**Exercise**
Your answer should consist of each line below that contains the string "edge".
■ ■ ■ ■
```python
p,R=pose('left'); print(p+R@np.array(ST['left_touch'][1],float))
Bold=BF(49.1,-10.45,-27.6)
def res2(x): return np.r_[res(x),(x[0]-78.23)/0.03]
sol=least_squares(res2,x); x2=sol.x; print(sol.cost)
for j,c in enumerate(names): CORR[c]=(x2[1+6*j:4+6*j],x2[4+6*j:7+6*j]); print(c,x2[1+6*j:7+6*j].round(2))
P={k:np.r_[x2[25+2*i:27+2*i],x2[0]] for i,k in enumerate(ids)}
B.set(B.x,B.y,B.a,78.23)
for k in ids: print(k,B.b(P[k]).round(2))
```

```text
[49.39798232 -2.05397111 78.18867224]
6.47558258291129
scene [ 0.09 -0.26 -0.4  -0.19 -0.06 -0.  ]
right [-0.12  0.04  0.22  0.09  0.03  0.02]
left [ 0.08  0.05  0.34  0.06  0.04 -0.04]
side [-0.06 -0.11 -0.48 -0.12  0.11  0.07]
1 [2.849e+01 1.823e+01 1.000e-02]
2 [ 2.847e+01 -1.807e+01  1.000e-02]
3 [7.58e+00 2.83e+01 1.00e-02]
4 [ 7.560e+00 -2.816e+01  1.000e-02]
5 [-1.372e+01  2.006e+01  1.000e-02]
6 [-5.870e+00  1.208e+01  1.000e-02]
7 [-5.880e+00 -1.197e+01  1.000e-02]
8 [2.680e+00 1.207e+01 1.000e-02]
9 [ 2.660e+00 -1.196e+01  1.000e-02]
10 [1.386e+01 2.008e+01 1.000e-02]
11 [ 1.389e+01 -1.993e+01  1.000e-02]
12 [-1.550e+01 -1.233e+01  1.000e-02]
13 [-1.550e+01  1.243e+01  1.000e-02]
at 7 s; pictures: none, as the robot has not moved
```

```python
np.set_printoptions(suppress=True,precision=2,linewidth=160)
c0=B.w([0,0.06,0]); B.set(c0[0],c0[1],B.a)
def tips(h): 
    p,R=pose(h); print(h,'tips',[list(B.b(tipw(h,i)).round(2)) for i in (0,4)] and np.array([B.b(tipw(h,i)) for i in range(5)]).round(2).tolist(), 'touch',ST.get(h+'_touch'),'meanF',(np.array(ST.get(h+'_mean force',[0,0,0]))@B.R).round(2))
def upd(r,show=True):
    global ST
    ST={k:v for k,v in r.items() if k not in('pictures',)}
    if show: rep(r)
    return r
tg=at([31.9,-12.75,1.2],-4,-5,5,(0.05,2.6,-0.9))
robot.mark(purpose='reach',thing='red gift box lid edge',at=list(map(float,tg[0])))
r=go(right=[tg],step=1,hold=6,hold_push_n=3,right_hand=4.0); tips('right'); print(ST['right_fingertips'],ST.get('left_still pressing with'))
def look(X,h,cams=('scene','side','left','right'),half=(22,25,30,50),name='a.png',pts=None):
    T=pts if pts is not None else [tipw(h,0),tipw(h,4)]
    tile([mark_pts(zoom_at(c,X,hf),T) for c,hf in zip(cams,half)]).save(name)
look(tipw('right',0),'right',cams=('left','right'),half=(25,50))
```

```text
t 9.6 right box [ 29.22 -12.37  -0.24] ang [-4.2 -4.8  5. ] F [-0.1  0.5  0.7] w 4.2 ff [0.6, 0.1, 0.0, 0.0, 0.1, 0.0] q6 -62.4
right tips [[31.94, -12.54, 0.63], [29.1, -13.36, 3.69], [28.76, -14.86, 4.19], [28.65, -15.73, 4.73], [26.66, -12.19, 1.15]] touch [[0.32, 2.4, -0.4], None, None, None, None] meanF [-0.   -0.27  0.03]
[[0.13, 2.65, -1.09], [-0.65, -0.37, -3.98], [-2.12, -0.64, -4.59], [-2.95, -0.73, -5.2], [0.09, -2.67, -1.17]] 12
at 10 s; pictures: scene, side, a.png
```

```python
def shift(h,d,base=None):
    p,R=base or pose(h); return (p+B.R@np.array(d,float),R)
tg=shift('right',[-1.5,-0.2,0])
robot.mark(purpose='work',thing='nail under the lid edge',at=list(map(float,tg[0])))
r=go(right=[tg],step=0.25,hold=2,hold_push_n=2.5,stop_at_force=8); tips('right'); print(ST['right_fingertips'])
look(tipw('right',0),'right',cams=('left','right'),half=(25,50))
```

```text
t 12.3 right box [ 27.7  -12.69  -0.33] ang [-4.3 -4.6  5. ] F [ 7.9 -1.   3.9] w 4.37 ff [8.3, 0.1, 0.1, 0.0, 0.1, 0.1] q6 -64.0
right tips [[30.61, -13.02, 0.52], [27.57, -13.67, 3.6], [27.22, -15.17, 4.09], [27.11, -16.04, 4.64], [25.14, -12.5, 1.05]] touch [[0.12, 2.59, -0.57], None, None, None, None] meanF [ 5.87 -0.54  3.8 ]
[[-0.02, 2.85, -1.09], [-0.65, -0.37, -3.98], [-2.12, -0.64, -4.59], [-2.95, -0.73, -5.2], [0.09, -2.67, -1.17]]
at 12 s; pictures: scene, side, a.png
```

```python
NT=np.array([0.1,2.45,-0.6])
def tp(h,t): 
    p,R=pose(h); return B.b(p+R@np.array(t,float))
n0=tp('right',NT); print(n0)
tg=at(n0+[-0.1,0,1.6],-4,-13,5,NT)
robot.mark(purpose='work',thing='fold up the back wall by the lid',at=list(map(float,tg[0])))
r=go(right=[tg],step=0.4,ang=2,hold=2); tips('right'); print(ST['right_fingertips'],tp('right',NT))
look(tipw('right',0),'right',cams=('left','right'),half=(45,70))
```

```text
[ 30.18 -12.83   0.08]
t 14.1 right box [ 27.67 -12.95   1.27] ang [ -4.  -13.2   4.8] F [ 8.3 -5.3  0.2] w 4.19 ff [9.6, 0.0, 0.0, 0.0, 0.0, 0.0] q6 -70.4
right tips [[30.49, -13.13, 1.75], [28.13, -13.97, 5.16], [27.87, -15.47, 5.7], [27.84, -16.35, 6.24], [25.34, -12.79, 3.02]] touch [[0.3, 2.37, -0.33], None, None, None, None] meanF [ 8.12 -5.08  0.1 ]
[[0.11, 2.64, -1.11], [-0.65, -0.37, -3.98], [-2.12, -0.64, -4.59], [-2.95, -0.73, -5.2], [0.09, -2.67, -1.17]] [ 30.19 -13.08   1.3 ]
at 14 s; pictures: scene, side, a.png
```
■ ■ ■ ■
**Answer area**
robot.mark(purpose='reach',thing='red gift box lid edge',at=list(map(float,tg[0])))
robot.mark(purpose='work',thing='nail under the lid edge',at=list(map(float,tg[0])))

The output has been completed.